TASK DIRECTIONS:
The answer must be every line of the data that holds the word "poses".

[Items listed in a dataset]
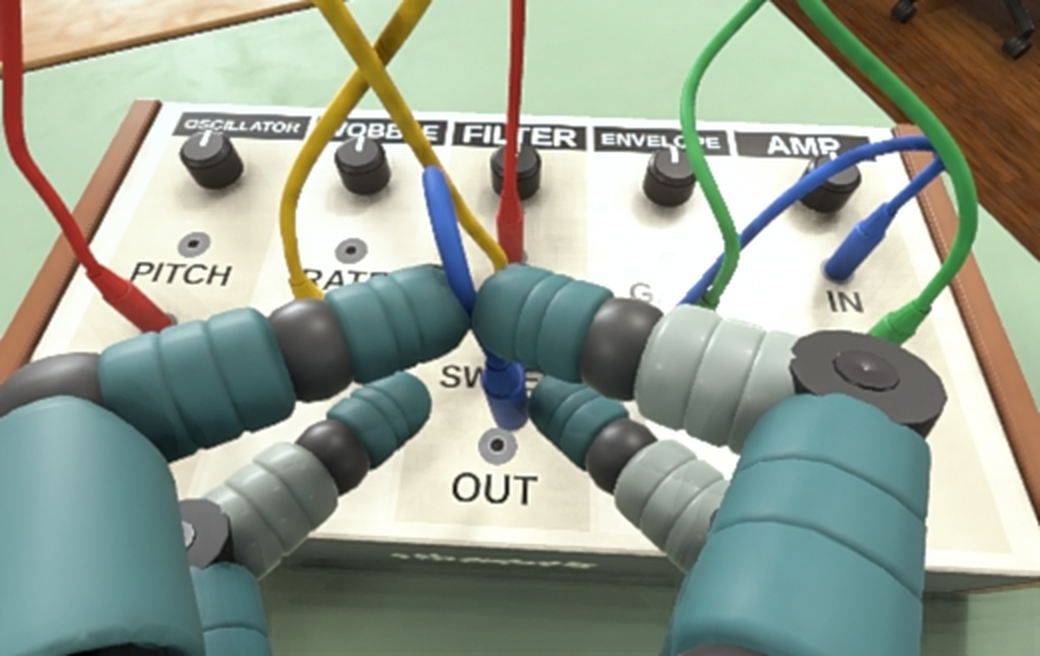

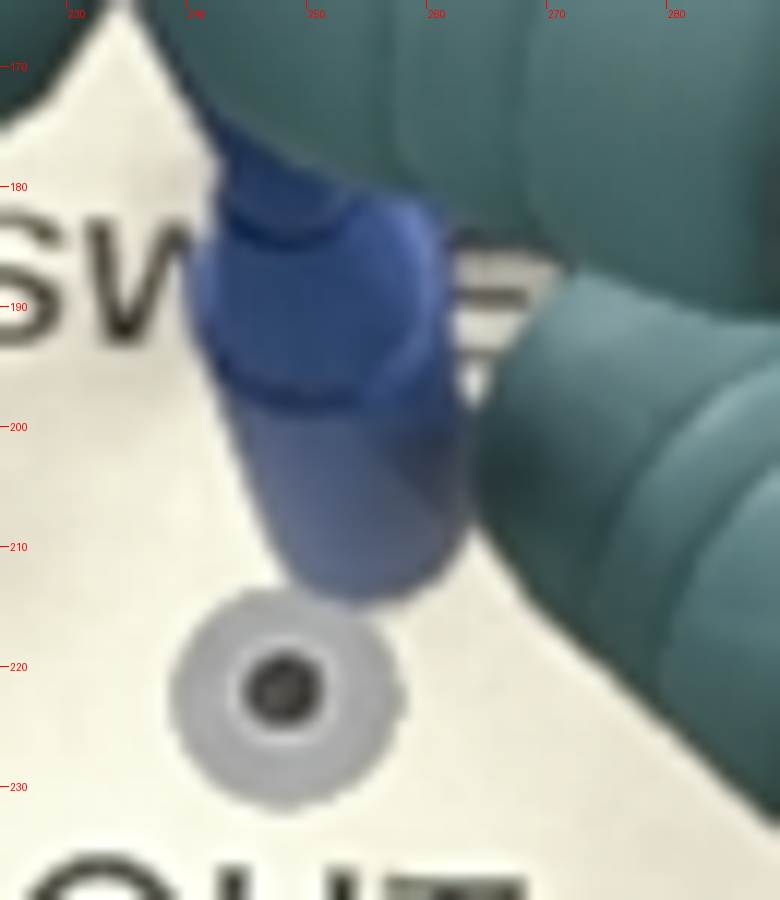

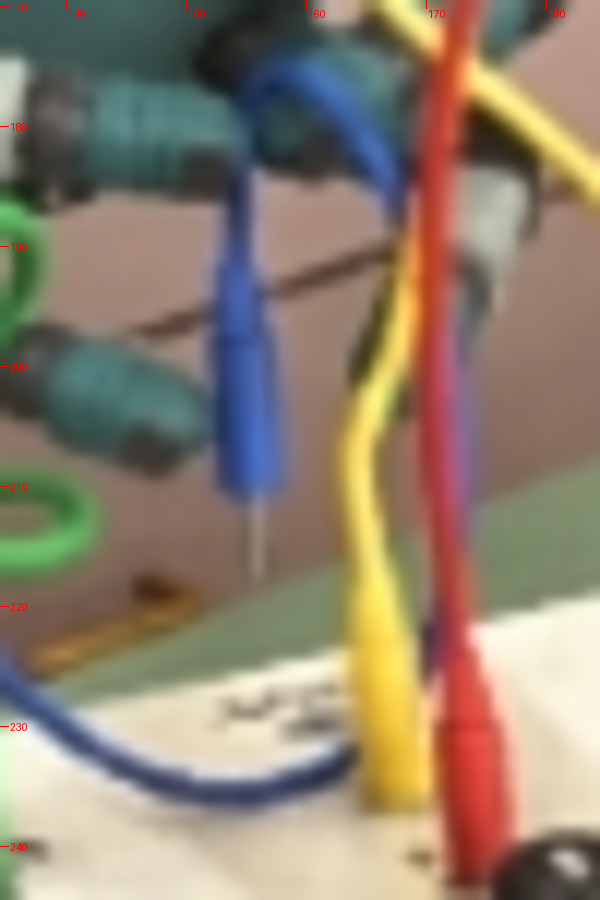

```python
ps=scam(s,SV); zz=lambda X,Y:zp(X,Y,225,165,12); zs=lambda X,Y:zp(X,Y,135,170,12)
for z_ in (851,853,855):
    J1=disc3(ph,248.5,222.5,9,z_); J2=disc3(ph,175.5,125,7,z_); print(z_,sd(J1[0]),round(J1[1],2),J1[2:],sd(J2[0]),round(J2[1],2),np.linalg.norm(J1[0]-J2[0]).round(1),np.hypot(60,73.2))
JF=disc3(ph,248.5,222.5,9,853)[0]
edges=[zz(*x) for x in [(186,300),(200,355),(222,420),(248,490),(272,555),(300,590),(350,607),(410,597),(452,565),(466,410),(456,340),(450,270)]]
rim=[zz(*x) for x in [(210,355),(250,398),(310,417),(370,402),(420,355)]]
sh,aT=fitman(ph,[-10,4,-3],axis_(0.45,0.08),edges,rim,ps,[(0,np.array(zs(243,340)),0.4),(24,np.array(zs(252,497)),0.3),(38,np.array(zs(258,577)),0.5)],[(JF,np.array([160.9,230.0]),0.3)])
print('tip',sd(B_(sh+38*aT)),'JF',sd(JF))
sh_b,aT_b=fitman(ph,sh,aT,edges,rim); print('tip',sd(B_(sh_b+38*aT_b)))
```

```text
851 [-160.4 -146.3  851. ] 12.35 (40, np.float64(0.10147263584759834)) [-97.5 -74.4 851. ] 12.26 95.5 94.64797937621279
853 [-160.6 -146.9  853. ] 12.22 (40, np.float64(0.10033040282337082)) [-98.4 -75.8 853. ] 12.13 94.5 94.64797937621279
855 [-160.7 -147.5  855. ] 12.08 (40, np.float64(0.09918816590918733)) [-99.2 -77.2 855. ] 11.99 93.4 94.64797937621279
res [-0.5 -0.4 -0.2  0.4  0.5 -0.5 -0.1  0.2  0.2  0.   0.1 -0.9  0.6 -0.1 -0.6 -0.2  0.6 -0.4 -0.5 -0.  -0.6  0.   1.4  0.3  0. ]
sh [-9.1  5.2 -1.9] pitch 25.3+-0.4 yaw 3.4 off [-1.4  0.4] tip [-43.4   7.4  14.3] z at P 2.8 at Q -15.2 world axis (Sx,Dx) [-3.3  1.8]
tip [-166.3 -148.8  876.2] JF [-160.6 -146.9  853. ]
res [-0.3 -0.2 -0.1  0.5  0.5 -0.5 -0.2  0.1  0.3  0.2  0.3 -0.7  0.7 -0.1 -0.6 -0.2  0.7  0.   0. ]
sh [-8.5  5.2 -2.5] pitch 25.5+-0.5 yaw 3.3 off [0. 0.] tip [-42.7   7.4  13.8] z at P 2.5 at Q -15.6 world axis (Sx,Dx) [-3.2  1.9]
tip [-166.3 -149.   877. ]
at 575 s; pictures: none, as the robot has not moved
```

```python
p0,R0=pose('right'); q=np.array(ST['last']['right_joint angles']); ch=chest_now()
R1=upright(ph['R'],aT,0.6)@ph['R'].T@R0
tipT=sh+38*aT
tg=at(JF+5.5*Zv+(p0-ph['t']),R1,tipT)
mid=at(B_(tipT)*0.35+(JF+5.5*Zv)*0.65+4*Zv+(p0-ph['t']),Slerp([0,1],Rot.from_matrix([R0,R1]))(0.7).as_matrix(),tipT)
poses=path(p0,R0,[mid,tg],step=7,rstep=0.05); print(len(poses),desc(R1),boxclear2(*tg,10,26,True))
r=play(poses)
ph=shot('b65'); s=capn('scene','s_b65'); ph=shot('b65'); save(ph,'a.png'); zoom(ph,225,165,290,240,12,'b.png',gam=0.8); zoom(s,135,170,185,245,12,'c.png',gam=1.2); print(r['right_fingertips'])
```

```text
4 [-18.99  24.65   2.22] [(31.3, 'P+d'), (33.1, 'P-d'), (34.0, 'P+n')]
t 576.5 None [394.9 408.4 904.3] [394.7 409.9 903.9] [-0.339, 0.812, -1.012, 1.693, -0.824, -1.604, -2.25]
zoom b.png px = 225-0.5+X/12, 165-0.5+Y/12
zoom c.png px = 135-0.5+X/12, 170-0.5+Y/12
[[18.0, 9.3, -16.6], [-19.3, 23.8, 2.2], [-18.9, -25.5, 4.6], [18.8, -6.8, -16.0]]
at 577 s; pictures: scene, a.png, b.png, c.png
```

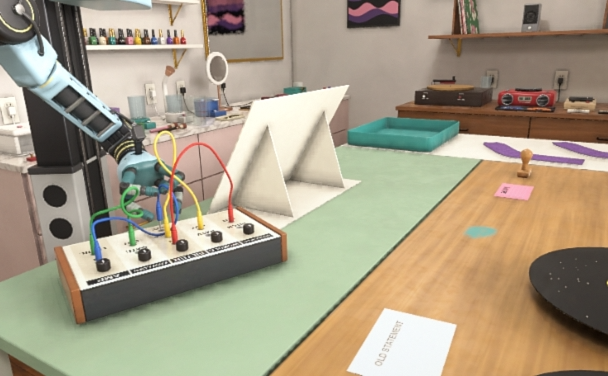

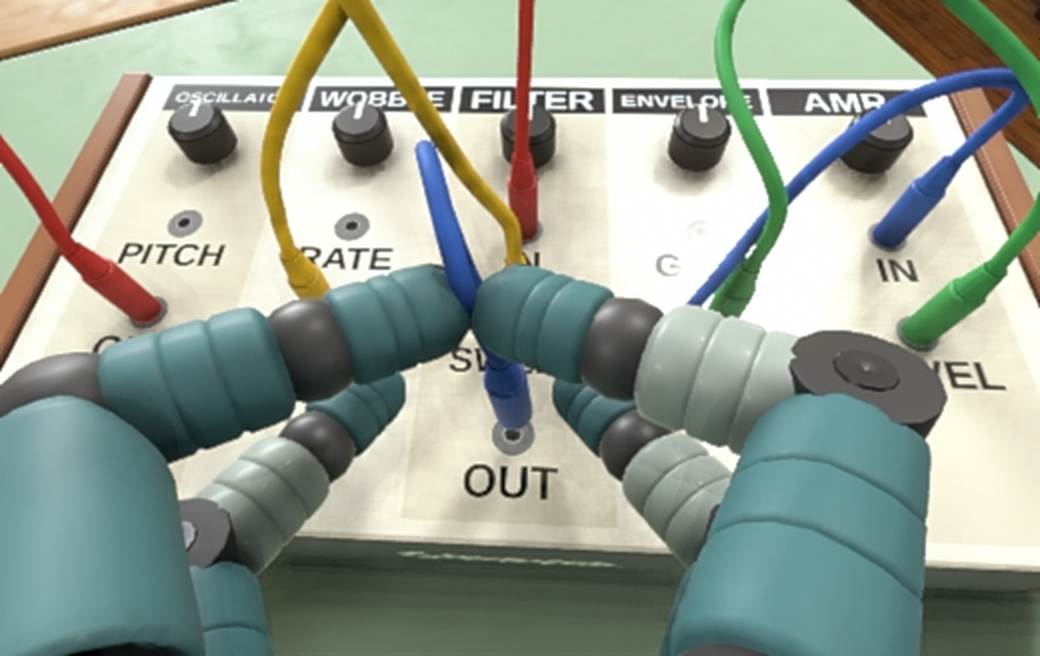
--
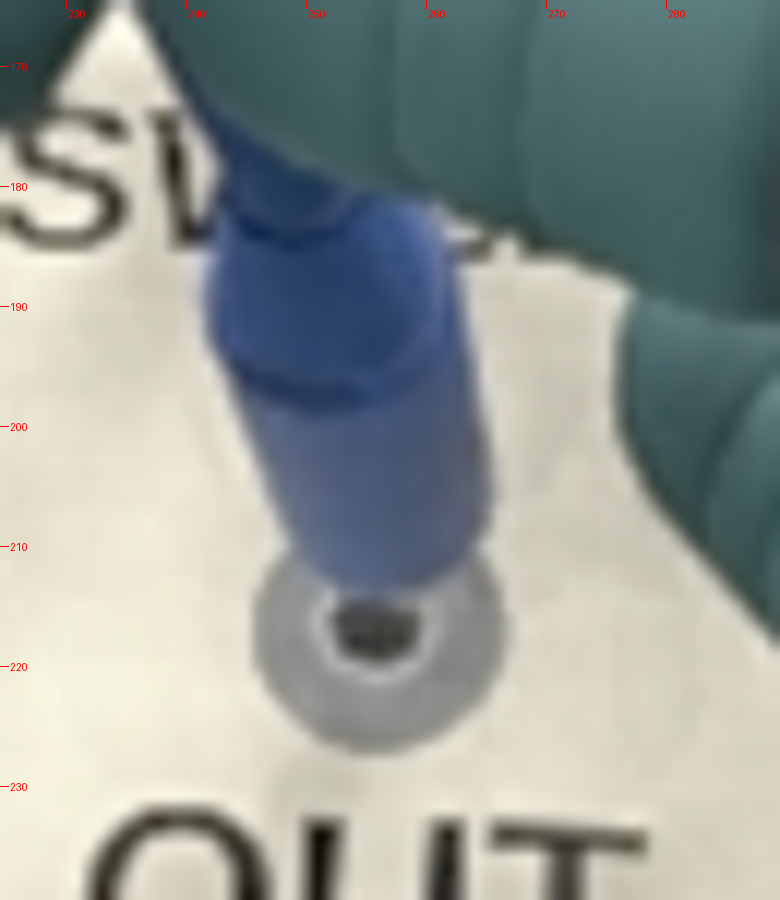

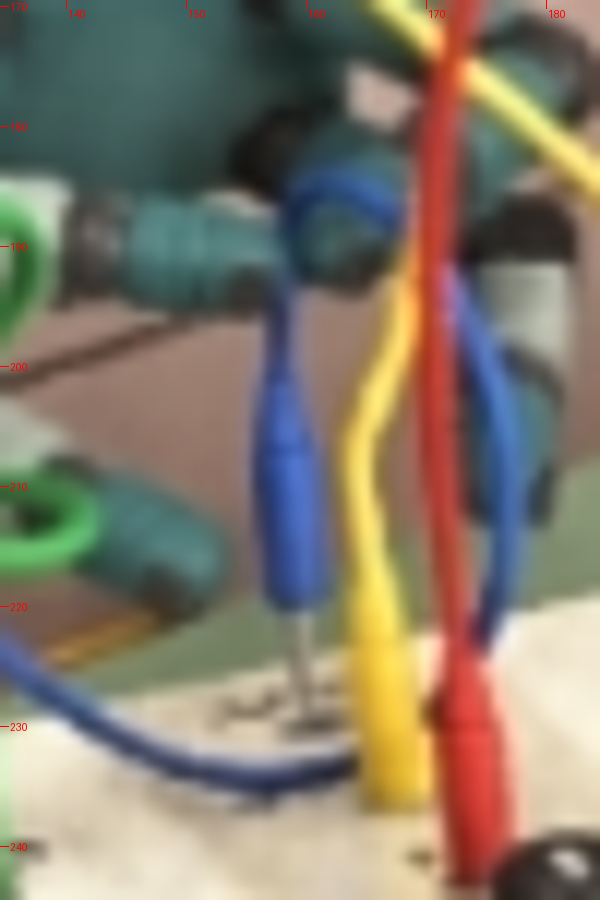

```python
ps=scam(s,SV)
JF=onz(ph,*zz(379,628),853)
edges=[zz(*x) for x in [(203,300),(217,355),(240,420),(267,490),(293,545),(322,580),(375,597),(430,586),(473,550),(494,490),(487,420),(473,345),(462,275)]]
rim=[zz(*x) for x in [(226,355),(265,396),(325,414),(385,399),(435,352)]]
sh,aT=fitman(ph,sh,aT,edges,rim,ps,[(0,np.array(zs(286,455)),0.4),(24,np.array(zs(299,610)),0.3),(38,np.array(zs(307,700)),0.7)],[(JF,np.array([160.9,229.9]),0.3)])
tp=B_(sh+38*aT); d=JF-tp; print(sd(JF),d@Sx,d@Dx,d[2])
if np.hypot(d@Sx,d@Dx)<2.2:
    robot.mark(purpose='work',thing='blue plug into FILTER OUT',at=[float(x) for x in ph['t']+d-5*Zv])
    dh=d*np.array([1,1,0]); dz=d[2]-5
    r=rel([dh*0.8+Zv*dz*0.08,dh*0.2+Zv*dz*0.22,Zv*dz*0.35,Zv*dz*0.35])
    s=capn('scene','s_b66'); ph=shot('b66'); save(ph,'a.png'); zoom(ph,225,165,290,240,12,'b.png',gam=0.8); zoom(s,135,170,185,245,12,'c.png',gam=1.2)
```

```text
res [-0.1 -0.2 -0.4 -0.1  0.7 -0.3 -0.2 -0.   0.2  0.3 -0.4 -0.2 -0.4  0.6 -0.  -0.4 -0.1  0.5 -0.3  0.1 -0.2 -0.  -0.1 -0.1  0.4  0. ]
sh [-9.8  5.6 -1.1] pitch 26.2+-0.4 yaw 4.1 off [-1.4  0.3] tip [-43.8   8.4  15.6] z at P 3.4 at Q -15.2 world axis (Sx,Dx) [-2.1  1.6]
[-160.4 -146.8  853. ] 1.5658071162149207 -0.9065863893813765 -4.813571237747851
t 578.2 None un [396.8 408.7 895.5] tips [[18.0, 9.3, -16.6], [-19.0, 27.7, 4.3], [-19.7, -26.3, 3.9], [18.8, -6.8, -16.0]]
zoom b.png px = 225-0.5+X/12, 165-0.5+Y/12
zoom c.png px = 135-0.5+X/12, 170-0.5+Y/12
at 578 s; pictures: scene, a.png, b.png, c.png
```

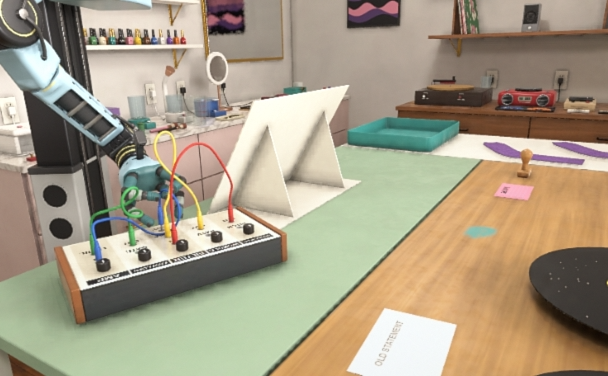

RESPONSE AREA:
poses=path(p0,R0,[mid,tg],step=7,rstep=0.05); print(len(poses),desc(R1),boxclear2(*tg,10,26,True))
r=play(poses)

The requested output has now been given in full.